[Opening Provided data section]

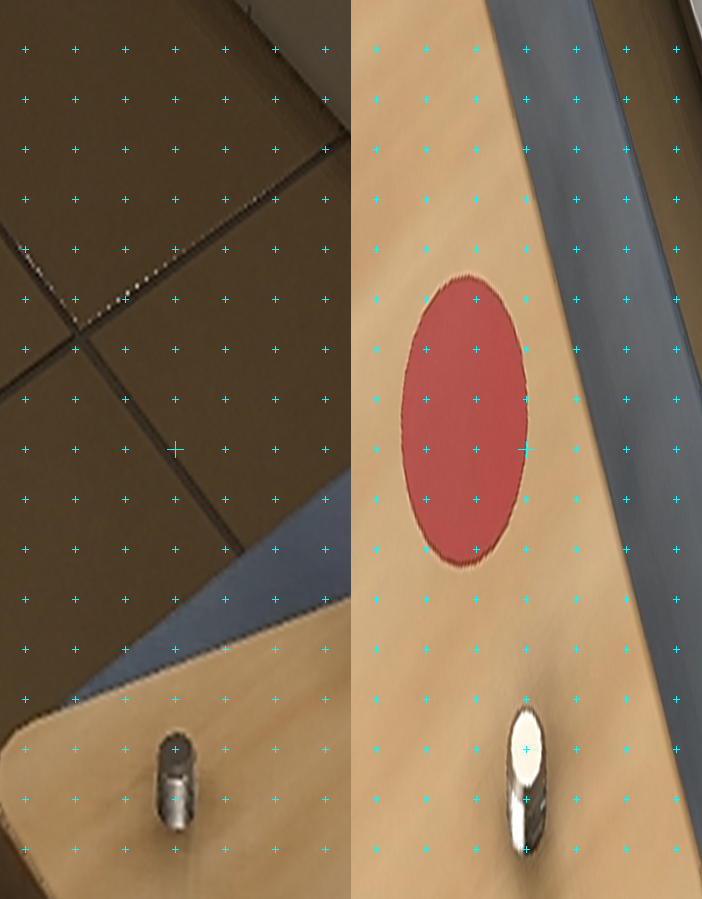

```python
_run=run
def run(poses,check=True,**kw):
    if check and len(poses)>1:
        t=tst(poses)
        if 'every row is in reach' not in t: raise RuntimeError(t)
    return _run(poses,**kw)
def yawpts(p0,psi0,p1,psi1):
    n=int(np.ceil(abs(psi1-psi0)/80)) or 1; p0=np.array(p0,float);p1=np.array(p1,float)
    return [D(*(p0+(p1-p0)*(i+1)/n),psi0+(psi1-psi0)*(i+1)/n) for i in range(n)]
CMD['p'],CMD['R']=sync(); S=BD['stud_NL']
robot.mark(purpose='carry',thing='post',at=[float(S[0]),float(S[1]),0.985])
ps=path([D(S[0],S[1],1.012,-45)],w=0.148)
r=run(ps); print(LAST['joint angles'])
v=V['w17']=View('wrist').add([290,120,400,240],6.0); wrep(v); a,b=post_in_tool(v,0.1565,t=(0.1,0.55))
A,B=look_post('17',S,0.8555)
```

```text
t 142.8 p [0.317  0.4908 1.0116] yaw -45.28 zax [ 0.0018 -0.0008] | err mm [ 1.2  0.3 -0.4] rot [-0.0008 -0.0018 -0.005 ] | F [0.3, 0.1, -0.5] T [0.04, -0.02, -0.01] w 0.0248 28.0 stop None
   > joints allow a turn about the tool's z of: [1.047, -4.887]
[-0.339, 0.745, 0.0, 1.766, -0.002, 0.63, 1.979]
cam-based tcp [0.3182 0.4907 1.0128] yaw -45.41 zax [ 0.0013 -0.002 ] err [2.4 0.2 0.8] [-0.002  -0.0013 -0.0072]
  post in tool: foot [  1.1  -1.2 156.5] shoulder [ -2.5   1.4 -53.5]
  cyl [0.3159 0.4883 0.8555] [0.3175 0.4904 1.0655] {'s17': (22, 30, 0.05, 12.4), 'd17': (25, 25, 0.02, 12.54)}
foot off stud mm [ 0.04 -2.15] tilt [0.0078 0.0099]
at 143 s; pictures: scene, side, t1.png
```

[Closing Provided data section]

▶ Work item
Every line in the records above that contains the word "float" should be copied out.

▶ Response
    n=int(np.ceil(abs(psi1-psi0)/80)) or 1; p0=np.array(p0,float);p1=np.array(p1,float)
robot.mark(purpose='carry',thing='post',at=[float(S[0]),float(S[1]),0.985])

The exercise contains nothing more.